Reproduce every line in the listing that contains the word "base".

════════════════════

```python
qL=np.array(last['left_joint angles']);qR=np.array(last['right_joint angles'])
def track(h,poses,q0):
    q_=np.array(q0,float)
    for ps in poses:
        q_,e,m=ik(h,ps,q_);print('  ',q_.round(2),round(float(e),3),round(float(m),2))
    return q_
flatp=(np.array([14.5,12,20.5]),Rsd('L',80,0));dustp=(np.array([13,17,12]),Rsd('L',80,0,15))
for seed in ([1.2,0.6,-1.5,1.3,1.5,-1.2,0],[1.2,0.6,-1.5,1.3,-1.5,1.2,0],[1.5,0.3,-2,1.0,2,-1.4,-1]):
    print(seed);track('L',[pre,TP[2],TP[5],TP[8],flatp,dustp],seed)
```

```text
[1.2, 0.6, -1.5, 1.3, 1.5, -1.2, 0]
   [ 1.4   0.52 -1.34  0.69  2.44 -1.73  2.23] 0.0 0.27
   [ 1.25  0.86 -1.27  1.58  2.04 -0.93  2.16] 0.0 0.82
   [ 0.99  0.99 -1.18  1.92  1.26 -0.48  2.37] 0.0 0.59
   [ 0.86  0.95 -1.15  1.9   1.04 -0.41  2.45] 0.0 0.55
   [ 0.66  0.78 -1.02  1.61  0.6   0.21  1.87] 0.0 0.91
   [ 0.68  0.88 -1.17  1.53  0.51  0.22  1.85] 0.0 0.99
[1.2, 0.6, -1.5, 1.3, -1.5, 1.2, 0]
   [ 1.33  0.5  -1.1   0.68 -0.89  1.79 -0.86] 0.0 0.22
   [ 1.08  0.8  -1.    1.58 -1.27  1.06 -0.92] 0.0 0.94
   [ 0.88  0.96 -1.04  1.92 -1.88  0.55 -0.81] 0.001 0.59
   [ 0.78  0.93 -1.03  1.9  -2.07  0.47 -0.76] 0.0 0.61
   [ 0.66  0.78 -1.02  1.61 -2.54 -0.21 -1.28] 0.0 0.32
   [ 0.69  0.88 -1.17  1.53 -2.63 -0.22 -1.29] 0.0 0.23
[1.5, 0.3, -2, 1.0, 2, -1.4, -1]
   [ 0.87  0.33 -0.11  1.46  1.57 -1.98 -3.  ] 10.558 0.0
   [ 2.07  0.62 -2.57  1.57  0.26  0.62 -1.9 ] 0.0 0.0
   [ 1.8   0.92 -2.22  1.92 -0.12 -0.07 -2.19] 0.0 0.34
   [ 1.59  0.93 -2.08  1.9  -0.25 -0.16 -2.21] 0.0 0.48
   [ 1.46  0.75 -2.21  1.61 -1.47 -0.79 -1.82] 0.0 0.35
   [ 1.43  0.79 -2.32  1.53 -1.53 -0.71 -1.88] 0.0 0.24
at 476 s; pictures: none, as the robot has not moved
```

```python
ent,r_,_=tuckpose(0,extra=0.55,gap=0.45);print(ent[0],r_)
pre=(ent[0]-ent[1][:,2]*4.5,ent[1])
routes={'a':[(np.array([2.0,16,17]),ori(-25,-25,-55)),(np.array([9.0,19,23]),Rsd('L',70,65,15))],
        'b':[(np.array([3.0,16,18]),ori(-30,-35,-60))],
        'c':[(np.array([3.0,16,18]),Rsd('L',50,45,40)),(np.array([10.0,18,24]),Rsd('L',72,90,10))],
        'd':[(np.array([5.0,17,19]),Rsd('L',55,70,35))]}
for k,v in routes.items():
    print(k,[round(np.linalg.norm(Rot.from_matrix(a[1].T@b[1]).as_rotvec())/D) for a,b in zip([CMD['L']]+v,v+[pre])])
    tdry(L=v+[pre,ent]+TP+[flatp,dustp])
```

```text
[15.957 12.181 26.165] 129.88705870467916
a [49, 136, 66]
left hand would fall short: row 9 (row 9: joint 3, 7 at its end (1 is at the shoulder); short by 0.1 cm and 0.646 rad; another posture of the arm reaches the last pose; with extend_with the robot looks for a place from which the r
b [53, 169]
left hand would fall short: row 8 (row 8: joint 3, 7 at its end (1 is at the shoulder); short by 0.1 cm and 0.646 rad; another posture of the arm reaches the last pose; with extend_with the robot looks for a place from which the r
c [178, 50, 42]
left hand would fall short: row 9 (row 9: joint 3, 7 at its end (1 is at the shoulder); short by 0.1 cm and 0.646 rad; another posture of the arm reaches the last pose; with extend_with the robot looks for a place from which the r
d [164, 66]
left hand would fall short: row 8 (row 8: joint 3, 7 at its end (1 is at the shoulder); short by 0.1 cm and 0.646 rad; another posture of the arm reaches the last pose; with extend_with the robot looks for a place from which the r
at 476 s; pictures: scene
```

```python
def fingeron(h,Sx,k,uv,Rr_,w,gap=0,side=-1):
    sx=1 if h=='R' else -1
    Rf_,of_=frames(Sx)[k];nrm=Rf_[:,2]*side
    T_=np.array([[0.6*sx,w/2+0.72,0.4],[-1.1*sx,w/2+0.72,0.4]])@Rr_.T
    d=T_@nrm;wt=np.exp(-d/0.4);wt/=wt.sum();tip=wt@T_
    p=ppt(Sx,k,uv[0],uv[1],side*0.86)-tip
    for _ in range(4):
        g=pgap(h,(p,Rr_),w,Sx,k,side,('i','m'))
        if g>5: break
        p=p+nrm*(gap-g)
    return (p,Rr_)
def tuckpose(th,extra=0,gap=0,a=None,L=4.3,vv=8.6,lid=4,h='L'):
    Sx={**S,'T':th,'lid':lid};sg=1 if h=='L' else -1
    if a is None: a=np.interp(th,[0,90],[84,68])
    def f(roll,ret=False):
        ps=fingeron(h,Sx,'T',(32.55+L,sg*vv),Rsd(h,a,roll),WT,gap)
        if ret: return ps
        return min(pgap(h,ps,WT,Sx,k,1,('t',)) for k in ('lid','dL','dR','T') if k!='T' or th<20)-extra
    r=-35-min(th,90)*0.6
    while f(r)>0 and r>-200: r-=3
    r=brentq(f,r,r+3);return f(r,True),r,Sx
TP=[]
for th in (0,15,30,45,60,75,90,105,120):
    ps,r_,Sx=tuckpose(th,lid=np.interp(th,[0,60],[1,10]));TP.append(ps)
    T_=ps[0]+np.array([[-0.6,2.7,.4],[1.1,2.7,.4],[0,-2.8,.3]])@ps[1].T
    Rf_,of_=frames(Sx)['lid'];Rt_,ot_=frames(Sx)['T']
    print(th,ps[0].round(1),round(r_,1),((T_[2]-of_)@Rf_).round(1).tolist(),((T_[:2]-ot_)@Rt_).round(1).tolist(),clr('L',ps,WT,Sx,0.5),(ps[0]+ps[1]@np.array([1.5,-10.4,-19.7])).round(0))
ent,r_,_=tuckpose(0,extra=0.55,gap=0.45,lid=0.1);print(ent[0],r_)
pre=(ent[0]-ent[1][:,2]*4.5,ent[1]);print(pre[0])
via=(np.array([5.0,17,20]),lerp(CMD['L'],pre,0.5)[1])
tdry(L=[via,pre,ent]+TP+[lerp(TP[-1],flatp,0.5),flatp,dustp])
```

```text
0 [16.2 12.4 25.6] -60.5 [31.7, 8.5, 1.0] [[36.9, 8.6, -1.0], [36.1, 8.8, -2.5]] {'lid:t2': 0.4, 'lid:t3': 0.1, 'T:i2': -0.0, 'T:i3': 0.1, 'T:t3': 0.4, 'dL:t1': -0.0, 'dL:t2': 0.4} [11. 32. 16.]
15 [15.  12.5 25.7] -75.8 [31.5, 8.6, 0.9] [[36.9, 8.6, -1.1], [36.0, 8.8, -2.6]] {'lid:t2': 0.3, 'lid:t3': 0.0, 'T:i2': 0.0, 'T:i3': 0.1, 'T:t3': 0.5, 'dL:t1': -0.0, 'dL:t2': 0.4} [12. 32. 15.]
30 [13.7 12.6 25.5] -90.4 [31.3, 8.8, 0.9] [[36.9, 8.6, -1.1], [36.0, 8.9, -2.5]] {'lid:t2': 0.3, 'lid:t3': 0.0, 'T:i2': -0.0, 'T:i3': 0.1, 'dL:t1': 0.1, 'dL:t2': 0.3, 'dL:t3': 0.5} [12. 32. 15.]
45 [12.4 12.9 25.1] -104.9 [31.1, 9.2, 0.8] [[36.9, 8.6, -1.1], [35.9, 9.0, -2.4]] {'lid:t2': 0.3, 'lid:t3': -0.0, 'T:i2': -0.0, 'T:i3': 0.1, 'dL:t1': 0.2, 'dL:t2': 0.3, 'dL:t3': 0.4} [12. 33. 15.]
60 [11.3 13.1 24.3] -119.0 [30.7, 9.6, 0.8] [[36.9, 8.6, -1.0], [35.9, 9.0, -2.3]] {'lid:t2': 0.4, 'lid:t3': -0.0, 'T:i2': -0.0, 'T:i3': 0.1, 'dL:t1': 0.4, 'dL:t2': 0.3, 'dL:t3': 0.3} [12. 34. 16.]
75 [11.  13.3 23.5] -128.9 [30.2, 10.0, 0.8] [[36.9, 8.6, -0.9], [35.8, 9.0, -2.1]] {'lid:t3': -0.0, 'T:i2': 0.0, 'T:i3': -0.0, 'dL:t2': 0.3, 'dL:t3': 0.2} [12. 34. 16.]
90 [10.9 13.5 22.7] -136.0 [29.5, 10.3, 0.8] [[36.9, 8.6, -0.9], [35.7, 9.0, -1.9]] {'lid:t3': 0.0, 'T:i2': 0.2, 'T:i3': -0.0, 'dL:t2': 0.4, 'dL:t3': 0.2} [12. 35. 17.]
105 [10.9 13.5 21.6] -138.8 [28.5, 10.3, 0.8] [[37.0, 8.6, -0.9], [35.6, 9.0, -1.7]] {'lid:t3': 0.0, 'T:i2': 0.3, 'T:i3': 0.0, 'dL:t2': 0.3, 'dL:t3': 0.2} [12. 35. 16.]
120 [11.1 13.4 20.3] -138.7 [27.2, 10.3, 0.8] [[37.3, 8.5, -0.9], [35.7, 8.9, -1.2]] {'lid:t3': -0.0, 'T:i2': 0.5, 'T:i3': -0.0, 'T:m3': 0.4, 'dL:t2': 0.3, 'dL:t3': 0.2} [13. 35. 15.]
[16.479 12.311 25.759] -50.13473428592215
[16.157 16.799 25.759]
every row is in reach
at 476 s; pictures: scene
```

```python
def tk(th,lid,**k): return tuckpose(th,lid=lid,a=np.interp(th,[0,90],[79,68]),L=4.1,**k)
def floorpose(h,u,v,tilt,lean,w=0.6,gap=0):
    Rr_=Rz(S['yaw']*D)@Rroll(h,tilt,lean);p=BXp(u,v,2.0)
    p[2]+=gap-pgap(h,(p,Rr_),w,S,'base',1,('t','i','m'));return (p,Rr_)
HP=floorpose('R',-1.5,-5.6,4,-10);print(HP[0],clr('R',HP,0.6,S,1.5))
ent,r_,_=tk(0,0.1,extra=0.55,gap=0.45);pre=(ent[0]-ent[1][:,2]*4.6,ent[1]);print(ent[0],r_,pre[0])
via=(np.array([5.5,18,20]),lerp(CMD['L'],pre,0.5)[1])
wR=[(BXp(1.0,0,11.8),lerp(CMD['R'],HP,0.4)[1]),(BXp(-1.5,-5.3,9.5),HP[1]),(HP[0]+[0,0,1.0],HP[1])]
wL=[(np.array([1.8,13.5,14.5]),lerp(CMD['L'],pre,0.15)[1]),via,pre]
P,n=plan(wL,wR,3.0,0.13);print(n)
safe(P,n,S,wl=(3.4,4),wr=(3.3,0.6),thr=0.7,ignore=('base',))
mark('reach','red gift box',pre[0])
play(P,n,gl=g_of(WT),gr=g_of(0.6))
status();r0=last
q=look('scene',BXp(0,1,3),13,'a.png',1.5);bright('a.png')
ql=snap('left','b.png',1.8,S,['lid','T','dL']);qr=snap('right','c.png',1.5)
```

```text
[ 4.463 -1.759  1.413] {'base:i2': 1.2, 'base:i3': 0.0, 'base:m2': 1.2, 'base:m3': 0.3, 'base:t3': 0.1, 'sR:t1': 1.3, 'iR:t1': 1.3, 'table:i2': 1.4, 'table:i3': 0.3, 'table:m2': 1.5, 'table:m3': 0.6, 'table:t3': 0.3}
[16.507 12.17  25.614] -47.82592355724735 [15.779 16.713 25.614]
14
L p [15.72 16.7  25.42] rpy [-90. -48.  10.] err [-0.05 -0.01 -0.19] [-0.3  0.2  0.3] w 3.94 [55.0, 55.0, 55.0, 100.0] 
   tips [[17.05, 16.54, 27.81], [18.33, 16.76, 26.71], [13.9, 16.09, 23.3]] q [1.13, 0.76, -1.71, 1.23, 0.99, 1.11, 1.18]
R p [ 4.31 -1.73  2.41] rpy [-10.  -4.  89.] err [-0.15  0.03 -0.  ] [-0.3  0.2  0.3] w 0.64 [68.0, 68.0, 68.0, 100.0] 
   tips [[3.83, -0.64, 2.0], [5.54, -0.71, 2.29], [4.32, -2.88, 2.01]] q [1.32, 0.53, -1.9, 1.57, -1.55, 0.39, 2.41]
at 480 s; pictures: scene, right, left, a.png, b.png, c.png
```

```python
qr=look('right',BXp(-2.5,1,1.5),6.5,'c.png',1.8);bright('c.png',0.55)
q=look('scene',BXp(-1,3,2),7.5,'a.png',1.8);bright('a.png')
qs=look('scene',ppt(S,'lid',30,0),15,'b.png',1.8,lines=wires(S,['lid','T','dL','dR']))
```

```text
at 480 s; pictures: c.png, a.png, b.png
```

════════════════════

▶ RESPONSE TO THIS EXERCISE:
    p[2]+=gap-pgap(h,(p,Rr_),w,S,'base',1,('t','i','m'));return (p,Rr_)
safe(P,n,S,wl=(3.4,4),wr=(3.3,0.6),thr=0.7,ignore=('base',))
[ 4.463 -1.759  1.413] {'base:i2': 1.2, 'base:i3': 0.0, 'base:m2': 1.2, 'base:m3': 0.3, 'base:t3': 0.1, 'sR:t1': 1.3, 'iR:t1': 1.3, 'table:i2': 1.4, 'table:i3': 0.3, 'table:m2': 1.5, 'table:m3': 0.6, 'table:t3': 0.3}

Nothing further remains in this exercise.